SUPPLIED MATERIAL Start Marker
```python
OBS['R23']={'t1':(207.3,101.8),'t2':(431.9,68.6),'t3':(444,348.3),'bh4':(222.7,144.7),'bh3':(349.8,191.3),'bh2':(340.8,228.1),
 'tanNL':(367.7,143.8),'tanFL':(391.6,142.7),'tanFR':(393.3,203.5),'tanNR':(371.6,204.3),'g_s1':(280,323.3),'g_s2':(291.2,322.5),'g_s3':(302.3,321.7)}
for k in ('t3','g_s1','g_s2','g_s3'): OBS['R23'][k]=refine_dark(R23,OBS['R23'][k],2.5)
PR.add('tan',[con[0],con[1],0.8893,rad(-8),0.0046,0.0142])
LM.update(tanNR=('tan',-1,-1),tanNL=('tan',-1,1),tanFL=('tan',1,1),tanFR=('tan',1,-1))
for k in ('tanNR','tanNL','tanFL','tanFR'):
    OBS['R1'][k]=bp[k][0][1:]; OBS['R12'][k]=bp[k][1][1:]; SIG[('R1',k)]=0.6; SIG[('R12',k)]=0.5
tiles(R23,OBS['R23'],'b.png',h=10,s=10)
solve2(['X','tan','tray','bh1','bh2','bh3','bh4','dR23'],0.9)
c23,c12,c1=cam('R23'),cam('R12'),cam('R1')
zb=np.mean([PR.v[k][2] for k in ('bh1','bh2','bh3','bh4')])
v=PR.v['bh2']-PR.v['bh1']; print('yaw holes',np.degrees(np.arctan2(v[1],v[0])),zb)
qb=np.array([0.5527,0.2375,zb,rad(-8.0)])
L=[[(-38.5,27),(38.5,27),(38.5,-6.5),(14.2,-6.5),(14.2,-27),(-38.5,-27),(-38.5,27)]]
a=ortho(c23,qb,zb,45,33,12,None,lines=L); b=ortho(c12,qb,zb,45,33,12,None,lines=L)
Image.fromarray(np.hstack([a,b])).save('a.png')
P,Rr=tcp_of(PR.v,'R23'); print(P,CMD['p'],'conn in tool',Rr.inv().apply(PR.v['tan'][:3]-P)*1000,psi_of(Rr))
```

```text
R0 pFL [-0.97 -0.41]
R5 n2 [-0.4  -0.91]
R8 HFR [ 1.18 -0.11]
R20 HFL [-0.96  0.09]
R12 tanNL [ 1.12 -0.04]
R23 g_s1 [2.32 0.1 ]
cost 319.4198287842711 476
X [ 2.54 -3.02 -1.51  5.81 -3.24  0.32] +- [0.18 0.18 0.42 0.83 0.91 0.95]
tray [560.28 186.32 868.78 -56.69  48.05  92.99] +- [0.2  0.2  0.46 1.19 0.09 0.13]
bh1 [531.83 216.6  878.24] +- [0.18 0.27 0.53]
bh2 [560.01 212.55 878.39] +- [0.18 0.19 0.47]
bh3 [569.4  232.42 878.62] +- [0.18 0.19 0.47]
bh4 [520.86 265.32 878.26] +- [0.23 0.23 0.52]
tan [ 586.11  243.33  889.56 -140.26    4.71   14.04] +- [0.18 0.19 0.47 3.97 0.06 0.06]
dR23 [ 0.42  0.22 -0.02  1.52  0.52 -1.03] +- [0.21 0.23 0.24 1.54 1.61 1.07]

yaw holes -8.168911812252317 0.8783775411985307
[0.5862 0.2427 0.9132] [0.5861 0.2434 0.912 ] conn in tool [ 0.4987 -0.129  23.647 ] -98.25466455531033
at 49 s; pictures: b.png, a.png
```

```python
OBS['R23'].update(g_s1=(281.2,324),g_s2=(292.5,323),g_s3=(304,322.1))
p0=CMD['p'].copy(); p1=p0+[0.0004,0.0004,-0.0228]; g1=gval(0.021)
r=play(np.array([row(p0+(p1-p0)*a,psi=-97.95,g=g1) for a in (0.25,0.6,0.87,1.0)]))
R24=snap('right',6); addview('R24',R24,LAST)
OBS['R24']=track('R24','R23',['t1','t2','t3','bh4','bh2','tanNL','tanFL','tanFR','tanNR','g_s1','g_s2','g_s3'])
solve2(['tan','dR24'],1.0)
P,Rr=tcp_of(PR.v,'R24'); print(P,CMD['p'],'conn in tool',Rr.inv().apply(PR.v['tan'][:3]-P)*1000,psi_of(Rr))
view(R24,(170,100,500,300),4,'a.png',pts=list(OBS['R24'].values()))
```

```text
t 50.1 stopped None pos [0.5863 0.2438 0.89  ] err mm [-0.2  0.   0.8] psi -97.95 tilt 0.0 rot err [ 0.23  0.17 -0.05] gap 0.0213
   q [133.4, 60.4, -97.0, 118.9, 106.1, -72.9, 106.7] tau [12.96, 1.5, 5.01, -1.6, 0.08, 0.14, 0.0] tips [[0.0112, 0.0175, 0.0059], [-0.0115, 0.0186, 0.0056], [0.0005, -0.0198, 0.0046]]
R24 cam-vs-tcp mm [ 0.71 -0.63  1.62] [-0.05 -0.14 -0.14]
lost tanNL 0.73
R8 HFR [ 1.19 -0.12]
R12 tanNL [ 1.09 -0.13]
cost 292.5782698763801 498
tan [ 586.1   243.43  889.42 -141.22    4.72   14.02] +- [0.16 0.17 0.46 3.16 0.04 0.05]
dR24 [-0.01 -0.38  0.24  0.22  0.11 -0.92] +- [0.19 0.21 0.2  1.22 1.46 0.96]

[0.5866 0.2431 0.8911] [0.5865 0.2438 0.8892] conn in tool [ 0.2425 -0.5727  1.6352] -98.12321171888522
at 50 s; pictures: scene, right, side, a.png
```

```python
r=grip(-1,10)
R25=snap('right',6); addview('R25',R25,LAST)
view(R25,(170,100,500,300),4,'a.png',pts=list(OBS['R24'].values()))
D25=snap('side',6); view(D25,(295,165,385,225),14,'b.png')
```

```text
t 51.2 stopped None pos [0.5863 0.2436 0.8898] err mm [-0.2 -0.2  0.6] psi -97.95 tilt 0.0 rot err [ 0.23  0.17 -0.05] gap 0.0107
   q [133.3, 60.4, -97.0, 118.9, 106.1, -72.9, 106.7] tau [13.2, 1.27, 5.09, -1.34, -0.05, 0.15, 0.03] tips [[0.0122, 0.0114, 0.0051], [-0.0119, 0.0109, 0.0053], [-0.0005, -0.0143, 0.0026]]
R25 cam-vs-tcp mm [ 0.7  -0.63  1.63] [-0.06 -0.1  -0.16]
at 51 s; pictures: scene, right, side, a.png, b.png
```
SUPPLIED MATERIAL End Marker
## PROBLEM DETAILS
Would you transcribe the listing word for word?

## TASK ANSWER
```python
OBS['R23']={'t1':(207.3,101.8),'t2':(431.9,68.6),'t3':(444,348.3),'bh4':(222.7,144.7),'bh3':(349.8,191.3),'bh2':(340.8,228.1),
 'tanNL':(367.7,143.8),'tanFL':(391.6,142.7),'tanFR':(393.3,203.5),'tanNR':(371.6,204.3),'g_s1':(280,323.3),'g_s2':(291.2,322.5),'g_s3':(302.3,321.7)}
for k in ('t3','g_s1','g_s2','g_s3'): OBS['R23'][k]=refine_dark(R23,OBS['R23'][k],2.5)
PR.add('tan',[con[0],con[1],0.8893,rad(-8),0.0046,0.0142])
LM.update(tanNR=('tan',-1,-1),tanNL=('tan',-1,1),tanFL=('tan',1,1),tanFR=('tan',1,-1))
for k in ('tanNR','tanNL','tanFL','tanFR'):
    OBS['R1'][k]=bp[k][0][1:]; OBS['R12'][k]=bp[k][1][1:]; SIG[('R1',k)]=0.6; SIG[('R12',k)]=0.5
tiles(R23,OBS['R23'],'b.png',h=10,s=10)
solve2(['X','tan','tray','bh1','bh2','bh3','bh4','dR23'],0.9)
c23,c12,c1=cam('R23'),cam('R12'),cam('R1')
zb=np.mean([PR.v[k][2] for k in ('bh1','bh2','bh3','bh4')])
v=PR.v['bh2']-PR.v['bh1']; print('yaw holes',np.degrees(np.arctan2(v[1],v[0])),zb)
qb=np.array([0.5527,0.2375,zb,rad(-8.0)])
L=[[(-38.5,27),(38.5,27),(38.5,-6.5),(14.2,-6.5),(14.2,-27),(-38.5,-27),(-38.5,27)]]
a=ortho(c23,qb,zb,45,33,12,None,lines=L); b=ortho(c12,qb,zb,45,33,12,None,lines=L)
Image.fromarray(np.hstack([a,b])).save('a.png')
P,Rr=tcp_of(PR.v,'R23'); print(P,CMD['p'],'conn in tool',Rr.inv().apply(PR.v['tan'][:3]-P)*1000,psi_of(Rr))
```

```text
R0 pFL [-0.97 -0.41]
R5 n2 [-0.4  -0.91]
R8 HFR [ 1.18 -0.11]
R20 HFL [-0.96  0.09]
R12 tanNL [ 1.12 -0.04]
R23 g_s1 [2.32 0.1 ]
cost 319.4198287842711 476
X [ 2.54 -3.02 -1.51  5.81 -3.24  0.32] +- [0.18 0.18 0.42 0.83 0.91 0.95]
tray [560.28 186.32 868.78 -56.69  48.05  92.99] +- [0.2  0.2  0.46 1.19 0.09 0.13]
bh1 [531.83 216.6  878.24] +- [0.18 0.27 0.53]
bh2 [560.01 212.55 878.39] +- [0.18 0.19 0.47]
bh3 [569.4  232.42 878.62] +- [0.18 0.19 0.47]
bh4 [520.86 265.32 878.26] +- [0.23 0.23 0.52]
tan [ 586.11  243.33  889.56 -140.26    4.71   14.04] +- [0.18 0.19 0.47 3.97 0.06 0.06]
dR23 [ 0.42  0.22 -0.02  1.52  0.52 -1.03] +- [0.21 0.23 0.24 1.54 1.61 1.07]

yaw holes -8.168911812252317 0.8783775411985307
[0.5862 0.2427 0.9132] [0.5861 0.2434 0.912 ] conn in tool [ 0.4987 -0.129  23.647 ] -98.25466455531033
at 49 s; pictures: b.png, a.png
```

```python
OBS['R23'].update(g_s1=(281.2,324),g_s2=(292.5,323),g_s3=(304,322.1))
p0=CMD['p'].copy(); p1=p0+[0.0004,0.0004,-0.0228]; g1=gval(0.021)
r=play(np.array([row(p0+(p1-p0)*a,psi=-97.95,g=g1) for a in (0.25,0.6,0.87,1.0)]))
R24=snap('right',6); addview('R24',R24,LAST)
OBS['R24']=track('R24','R23',['t1','t2','t3','bh4','bh2','tanNL','tanFL','tanFR','tanNR','g_s1','g_s2','g_s3'])
solve2(['tan','dR24'],1.0)
P,Rr=tcp_of(PR.v,'R24'); print(P,CMD['p'],'conn in tool',Rr.inv().apply(PR.v['tan'][:3]-P)*1000,psi_of(Rr))
view(R24,(170,100,500,300),4,'a.png',pts=list(OBS['R24'].values()))
```

```text
t 50.1 stopped None pos [0.5863 0.2438 0.89  ] err mm [-0.2  0.   0.8] psi -97.95 tilt 0.0 rot err [ 0.23  0.17 -0.05] gap 0.0213
   q [133.4, 60.4, -97.0, 118.9, 106.1, -72.9, 106.7] tau [12.96, 1.5, 5.01, -1.6, 0.08, 0.14, 0.0] tips [[0.0112, 0.0175, 0.0059], [-0.0115, 0.0186, 0.0056], [0.0005, -0.0198, 0.0046]]
R24 cam-vs-tcp mm [ 0.71 -0.63  1.62] [-0.05 -0.14 -0.14]
lost tanNL 0.73
R8 HFR [ 1.19 -0.12]
R12 tanNL [ 1.09 -0.13]
cost 292.5782698763801 498
tan [ 586.1   243.43  889.42 -141.22    4.72   14.02] +- [0.16 0.17 0.46 3.16 0.04 0.05]
dR24 [-0.01 -0.38  0.24  0.22  0.11 -0.92] +- [0.19 0.21 0.2  1.22 1.46 0.96]

[0.5866 0.2431 0.8911] [0.5865 0.2438 0.8892] conn in tool [ 0.2425 -0.5727  1.6352] -98.12321171888522
at 50 s; pictures: scene, right, side, a.png
```

```python
r=grip(-1,10)
R25=snap('right',6); addview('R25',R25,LAST)
view(R25,(170,100,500,300),4,'a.png',pts=list(OBS['R24'].values()))
D25=snap('side',6); view(D25,(295,165,385,225),14,'b.png')
```

```text
t 51.2 stopped None pos [0.5863 0.2436 0.8898] err mm [-0.2 -0.2  0.6] psi -97.95 tilt 0.0 rot err [ 0.23  0.17 -0.05] gap 0.0107
   q [133.3, 60.4, -97.0, 118.9, 106.1, -72.9, 106.7] tau [13.2, 1.27, 5.09, -1.34, -0.05, 0.15, 0.03] tips [[0.0122, 0.0114, 0.0051], [-0.0119, 0.0109, 0.0053], [-0.0005, -0.0143, 0.0026]]
R25 cam-vs-tcp mm [ 0.7  -0.63  1.63] [-0.06 -0.1  -0.16]
at 51 s; pictures: scene, right, side, a.png, b.png
```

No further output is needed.